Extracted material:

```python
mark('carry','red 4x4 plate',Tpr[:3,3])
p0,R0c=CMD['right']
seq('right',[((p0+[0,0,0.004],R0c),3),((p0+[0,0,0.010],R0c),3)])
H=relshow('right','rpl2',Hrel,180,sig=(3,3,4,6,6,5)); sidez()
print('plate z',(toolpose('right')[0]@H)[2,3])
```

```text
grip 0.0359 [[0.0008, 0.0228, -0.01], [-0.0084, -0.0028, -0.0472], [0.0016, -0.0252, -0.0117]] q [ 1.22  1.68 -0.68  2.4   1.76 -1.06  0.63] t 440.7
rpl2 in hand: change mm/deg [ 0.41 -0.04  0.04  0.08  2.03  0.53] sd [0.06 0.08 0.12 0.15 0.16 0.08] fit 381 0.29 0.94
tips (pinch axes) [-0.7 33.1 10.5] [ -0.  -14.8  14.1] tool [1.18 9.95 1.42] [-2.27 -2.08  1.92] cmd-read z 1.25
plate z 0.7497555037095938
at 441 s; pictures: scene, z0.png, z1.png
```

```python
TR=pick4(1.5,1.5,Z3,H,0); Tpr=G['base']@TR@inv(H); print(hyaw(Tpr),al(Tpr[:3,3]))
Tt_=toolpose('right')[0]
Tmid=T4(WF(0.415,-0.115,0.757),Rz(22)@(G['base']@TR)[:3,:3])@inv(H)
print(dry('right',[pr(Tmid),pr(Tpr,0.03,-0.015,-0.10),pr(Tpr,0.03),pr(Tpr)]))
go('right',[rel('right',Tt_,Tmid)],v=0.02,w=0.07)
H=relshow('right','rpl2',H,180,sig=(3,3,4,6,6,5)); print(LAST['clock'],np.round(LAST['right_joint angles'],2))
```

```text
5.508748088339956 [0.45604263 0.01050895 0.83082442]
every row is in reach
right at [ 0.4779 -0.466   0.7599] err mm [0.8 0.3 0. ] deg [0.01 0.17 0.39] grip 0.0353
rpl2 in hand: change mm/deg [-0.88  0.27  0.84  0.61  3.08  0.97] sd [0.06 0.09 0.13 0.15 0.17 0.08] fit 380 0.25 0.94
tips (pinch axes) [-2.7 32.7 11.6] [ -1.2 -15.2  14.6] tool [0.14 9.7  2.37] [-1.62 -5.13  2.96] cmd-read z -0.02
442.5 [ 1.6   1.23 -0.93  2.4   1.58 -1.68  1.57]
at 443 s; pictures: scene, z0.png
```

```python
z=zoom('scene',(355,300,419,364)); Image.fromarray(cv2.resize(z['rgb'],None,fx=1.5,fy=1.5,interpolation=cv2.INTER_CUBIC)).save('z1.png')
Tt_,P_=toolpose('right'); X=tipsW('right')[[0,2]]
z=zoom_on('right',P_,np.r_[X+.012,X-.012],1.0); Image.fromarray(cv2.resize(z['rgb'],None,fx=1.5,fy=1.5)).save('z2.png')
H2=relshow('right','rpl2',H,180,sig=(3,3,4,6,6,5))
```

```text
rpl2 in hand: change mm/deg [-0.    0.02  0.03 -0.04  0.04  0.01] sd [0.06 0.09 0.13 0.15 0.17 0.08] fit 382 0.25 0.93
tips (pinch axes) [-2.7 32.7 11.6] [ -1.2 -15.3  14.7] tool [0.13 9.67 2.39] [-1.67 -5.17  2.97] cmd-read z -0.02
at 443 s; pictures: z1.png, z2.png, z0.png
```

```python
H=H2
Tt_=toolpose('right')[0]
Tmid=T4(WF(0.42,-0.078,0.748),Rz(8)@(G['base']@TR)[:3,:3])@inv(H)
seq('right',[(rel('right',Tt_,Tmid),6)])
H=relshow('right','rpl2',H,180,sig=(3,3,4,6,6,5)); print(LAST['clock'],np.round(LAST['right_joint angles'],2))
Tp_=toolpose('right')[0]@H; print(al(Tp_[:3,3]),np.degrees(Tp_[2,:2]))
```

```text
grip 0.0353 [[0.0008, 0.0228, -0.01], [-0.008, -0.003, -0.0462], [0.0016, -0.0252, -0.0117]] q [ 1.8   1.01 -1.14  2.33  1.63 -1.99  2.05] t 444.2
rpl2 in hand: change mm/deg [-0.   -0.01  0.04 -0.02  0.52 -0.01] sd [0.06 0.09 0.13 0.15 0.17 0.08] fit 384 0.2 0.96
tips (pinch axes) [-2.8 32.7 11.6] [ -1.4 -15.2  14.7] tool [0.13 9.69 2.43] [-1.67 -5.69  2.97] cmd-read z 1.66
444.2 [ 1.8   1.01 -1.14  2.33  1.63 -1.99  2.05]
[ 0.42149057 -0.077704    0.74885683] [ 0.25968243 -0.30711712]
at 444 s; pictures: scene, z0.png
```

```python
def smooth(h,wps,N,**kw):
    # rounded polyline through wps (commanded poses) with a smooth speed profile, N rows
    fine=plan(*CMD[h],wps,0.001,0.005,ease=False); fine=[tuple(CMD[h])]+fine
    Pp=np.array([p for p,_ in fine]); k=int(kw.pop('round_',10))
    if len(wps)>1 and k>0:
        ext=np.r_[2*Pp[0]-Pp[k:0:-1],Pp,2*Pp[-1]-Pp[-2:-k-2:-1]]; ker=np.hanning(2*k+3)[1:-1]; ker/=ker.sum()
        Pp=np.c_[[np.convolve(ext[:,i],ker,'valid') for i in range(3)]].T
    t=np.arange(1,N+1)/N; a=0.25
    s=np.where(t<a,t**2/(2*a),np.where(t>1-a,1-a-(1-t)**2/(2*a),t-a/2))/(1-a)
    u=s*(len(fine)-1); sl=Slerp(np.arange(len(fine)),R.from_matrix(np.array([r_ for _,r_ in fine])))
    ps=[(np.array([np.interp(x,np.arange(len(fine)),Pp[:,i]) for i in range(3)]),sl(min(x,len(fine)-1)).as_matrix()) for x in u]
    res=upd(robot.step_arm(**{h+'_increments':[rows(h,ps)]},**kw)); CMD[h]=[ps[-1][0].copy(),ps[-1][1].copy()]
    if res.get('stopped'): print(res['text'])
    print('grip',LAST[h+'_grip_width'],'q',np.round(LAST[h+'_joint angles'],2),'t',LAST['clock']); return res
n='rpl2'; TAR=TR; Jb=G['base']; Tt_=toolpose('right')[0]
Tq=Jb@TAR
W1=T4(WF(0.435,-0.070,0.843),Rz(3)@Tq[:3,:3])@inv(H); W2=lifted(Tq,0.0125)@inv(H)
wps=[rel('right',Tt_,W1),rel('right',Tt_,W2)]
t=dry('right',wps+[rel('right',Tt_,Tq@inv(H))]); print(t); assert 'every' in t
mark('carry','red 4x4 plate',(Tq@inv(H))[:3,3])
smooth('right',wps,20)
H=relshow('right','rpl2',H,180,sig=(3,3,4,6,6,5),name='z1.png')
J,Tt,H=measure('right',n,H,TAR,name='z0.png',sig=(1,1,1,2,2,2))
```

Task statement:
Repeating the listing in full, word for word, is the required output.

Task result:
```python
mark('carry','red 4x4 plate',Tpr[:3,3])
p0,R0c=CMD['right']
seq('right',[((p0+[0,0,0.004],R0c),3),((p0+[0,0,0.010],R0c),3)])
H=relshow('right','rpl2',Hrel,180,sig=(3,3,4,6,6,5)); sidez()
print('plate z',(toolpose('right')[0]@H)[2,3])
```

```text
grip 0.0359 [[0.0008, 0.0228, -0.01], [-0.0084, -0.0028, -0.0472], [0.0016, -0.0252, -0.0117]] q [ 1.22  1.68 -0.68  2.4   1.76 -1.06  0.63] t 440.7
rpl2 in hand: change mm/deg [ 0.41 -0.04  0.04  0.08  2.03  0.53] sd [0.06 0.08 0.12 0.15 0.16 0.08] fit 381 0.29 0.94
tips (pinch axes) [-0.7 33.1 10.5] [ -0.  -14.8  14.1] tool [1.18 9.95 1.42] [-2.27 -2.08  1.92] cmd-read z 1.25
plate z 0.7497555037095938
at 441 s; pictures: scene, z0.png, z1.png
```

```python
TR=pick4(1.5,1.5,Z3,H,0); Tpr=G['base']@TR@inv(H); print(hyaw(Tpr),al(Tpr[:3,3]))
Tt_=toolpose('right')[0]
Tmid=T4(WF(0.415,-0.115,0.757),Rz(22)@(G['base']@TR)[:3,:3])@inv(H)
print(dry('right',[pr(Tmid),pr(Tpr,0.03,-0.015,-0.10),pr(Tpr,0.03),pr(Tpr)]))
go('right',[rel('right',Tt_,Tmid)],v=0.02,w=0.07)
H=relshow('right','rpl2',H,180,sig=(3,3,4,6,6,5)); print(LAST['clock'],np.round(LAST['right_joint angles'],2))
```

```text
5.508748088339956 [0.45604263 0.01050895 0.83082442]
every row is in reach
right at [ 0.4779 -0.466   0.7599] err mm [0.8 0.3 0. ] deg [0.01 0.17 0.39] grip 0.0353
rpl2 in hand: change mm/deg [-0.88  0.27  0.84  0.61  3.08  0.97] sd [0.06 0.09 0.13 0.15 0.17 0.08] fit 380 0.25 0.94
tips (pinch axes) [-2.7 32.7 11.6] [ -1.2 -15.2  14.6] tool [0.14 9.7  2.37] [-1.62 -5.13  2.96] cmd-read z -0.02
442.5 [ 1.6   1.23 -0.93  2.4   1.58 -1.68  1.57]
at 443 s; pictures: scene, z0.png
```

```python
z=zoom('scene',(355,300,419,364)); Image.fromarray(cv2.resize(z['rgb'],None,fx=1.5,fy=1.5,interpolation=cv2.INTER_CUBIC)).save('z1.png')
Tt_,P_=toolpose('right'); X=tipsW('right')[[0,2]]
z=zoom_on('right',P_,np.r_[X+.012,X-.012],1.0); Image.fromarray(cv2.resize(z['rgb'],None,fx=1.5,fy=1.5)).save('z2.png')
H2=relshow('right','rpl2',H,180,sig=(3,3,4,6,6,5))
```

```text
rpl2 in hand: change mm/deg [-0.    0.02  0.03 -0.04  0.04  0.01] sd [0.06 0.09 0.13 0.15 0.17 0.08] fit 382 0.25 0.93
tips (pinch axes) [-2.7 32.7 11.6] [ -1.2 -15.3  14.7] tool [0.13 9.67 2.39] [-1.67 -5.17  2.97] cmd-read z -0.02
at 443 s; pictures: z1.png, z2.png, z0.png
```

```python
H=H2
Tt_=toolpose('right')[0]
Tmid=T4(WF(0.42,-0.078,0.748),Rz(8)@(G['base']@TR)[:3,:3])@inv(H)
seq('right',[(rel('right',Tt_,Tmid),6)])
H=relshow('right','rpl2',H,180,sig=(3,3,4,6,6,5)); print(LAST['clock'],np.round(LAST['right_joint angles'],2))
Tp_=toolpose('right')[0]@H; print(al(Tp_[:3,3]),np.degrees(Tp_[2,:2]))
```

```text
grip 0.0353 [[0.0008, 0.0228, -0.01], [-0.008, -0.003, -0.0462], [0.0016, -0.0252, -0.0117]] q [ 1.8   1.01 -1.14  2.33  1.63 -1.99  2.05] t 444.2
rpl2 in hand: change mm/deg [-0.   -0.01  0.04 -0.02  0.52 -0.01] sd [0.06 0.09 0.13 0.15 0.17 0.08] fit 384 0.2 0.96
tips (pinch axes) [-2.8 32.7 11.6] [ -1.4 -15.2  14.7] tool [0.13 9.69 2.43] [-1.67 -5.69  2.97] cmd-read z 1.66
444.2 [ 1.8   1.01 -1.14  2.33  1.63 -1.99  2.05]
[ 0.42149057 -0.077704    0.74885683] [ 0.25968243 -0.30711712]
at 444 s; pictures: scene, z0.png
```

```python
def smooth(h,wps,N,**kw):
    # rounded polyline through wps (commanded poses) with a smooth speed profile, N rows
    fine=plan(*CMD[h],wps,0.001,0.005,ease=False); fine=[tuple(CMD[h])]+fine
    Pp=np.array([p for p,_ in fine]); k=int(kw.pop('round_',10))
    if len(wps)>1 and k>0:
        ext=np.r_[2*Pp[0]-Pp[k:0:-1],Pp,2*Pp[-1]-Pp[-2:-k-2:-1]]; ker=np.hanning(2*k+3)[1:-1]; ker/=ker.sum()
        Pp=np.c_[[np.convolve(ext[:,i],ker,'valid') for i in range(3)]].T
    t=np.arange(1,N+1)/N; a=0.25
    s=np.where(t<a,t**2/(2*a),np.where(t>1-a,1-a-(1-t)**2/(2*a),t-a/2))/(1-a)
    u=s*(len(fine)-1); sl=Slerp(np.arange(len(fine)),R.from_matrix(np.array([r_ for _,r_ in fine])))
    ps=[(np.array([np.interp(x,np.arange(len(fine)),Pp[:,i]) for i in range(3)]),sl(min(x,len(fine)-1)).as_matrix()) for x in u]
    res=upd(robot.step_arm(**{h+'_increments':[rows(h,ps)]},**kw)); CMD[h]=[ps[-1][0].copy(),ps[-1][1].copy()]
    if res.get('stopped'): print(res['text'])
    print('grip',LAST[h+'_grip_width'],'q',np.round(LAST[h+'_joint angles'],2),'t',LAST['clock']); return res
n='rpl2'; TAR=TR; Jb=G['base']; Tt_=toolpose('right')[0]
Tq=Jb@TAR
W1=T4(WF(0.435,-0.070,0.843),Rz(3)@Tq[:3,:3])@inv(H); W2=lifted(Tq,0.0125)@inv(H)
wps=[rel('right',Tt_,W1),rel('right',Tt_,W2)]
t=dry('right',wps+[rel('right',Tt_,Tq@inv(H))]); print(t); assert 'every' in t
mark('carry','red 4x4 plate',(Tq@inv(H))[:3,3])
smooth('right',wps,20)
H=relshow('right','rpl2',H,180,sig=(3,3,4,6,6,5),name='z1.png')
J,Tt,H=measure('right',n,H,TAR,name='z0.png',sig=(1,1,1,2,2,2))
```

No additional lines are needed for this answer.